Pertanyaan tentang artikel ini
Ya, USG panggul adalah pemeriksaan yang sangat umum dilakukan untuk mengevaluasi kesehatan organ reproduksi dan saluran kemih. Di Indonesia, banyak puskesmas dan rumah sakit yang memiliki alat USG untuk pemeriksaan ini.
Pemeriksaan ini dapat dilakukan pada siapa saja, termasuk wanita (untuk rahim dan indung telur), pria (untuk prostat dan kandung kemih), serta anak-anak (untuk melihat saluran kemih atau organ dalam).
Gejala
Segera hubungi layanan darurat jika Anda melihat:
Nyeri perut hebat yang datang tiba-tiba, terutama disertai pingsan
Perdarahan vagina yang sangat banyak dan tidak berhenti
Demam tinggi disertai nyeri panggul hebat (kemungkinan infeksi panggul akut)
Segera temui dokter (hari yang sama) jika Anda melihat:
⚠Nyeri panggul yang memburuk dalam beberapa jam
⚠Kesulitan buang air kecil yang mendadak
⚠Buang air kecil berdarah
Gejala umum
Nyeri atau kram di perut bagian bawah
Perdarahan menstruasi yang tidak normal
Benjolan atau pembengkakan di panggul
Masalah buang air kecil, seperti sering atau sulit
Nyeri saat berhubungan intim
Gejala pada anak-anak
Nyeri perut berulang tanpa sebab jelas
Infeksi saluran kemih yang sering kambuh
Pembengkakan di area kemaluan
Gejala pada lansia
Kesulitan buang air kecil atau aliran urine lemah (kemungkinan pembesaran prostat)
Nyeri panggul yang terus-menerus
Perdarahan pascamenopause
Penyebab
Penyebab utama
Untuk mendiagnosis penyebab nyeri panggul, seperti radang panggul atau kista ovarium
Untuk mengevaluasi perdarahan tidak normal, seperti menstruasi berlebihan atau bercak di luar siklus
Untuk memantau pertumbuhan janin atau mendeteksi kehamilan ektopik (di luar rahim)
Faktor risiko
Riwayat keluarga kanker ovarium atau kanker rahim
Penggunaan alat kontrasepsi dalam rahim (AKDR) dalam jangka panjang
Riwayat infeksi menular seksual
Usia di atas 40 tahun untuk pria (risiko pembesaran prostat)
Kapan harus ke dokter
Segera temui dokter jika:
Nyeri panggul hebat yang mengganggu aktivitas sehari-hari
Perdarahan vagina berat dengan gumpalan besar
Demam tinggi disertai nyeri panggul
Buat janji temu rutin jika:
Nyeri panggul ringan yang sudah berlangsung lebih dari 2 minggu
Perubahan siklus menstruasi yang tidak biasa
Kesulitan buang air kecil yang menetap
Pemeriksaan rutin untuk memantau miom atau kista
Pemeriksaan USG panggul adalah prosedur yang aman dan tidak menimbulkan rasa sakit.

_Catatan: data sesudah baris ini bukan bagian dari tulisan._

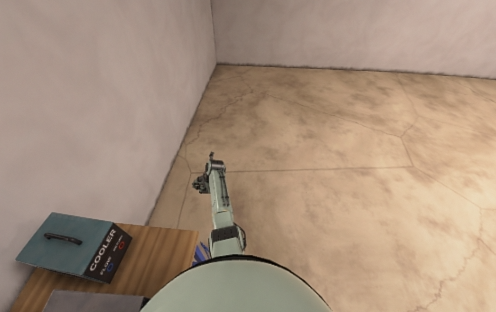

Jika Anda merasa cemas, bicarakan dengan dokter atau teknisi radiologi. Mereka akan menjelaskan langkah-langkahnya dan membuat Anda nyaman.
Diagnosis
Dokter akan melakukan USG panggul setelah meninjau gejala dan riwayat kesehatan Anda. Pemeriksaan bisa dilakukan melalui dinding perut (transabdominal) atau melalui vagina (transvaginal) pada wanita, atau melalui rektum pada pria (transrektal).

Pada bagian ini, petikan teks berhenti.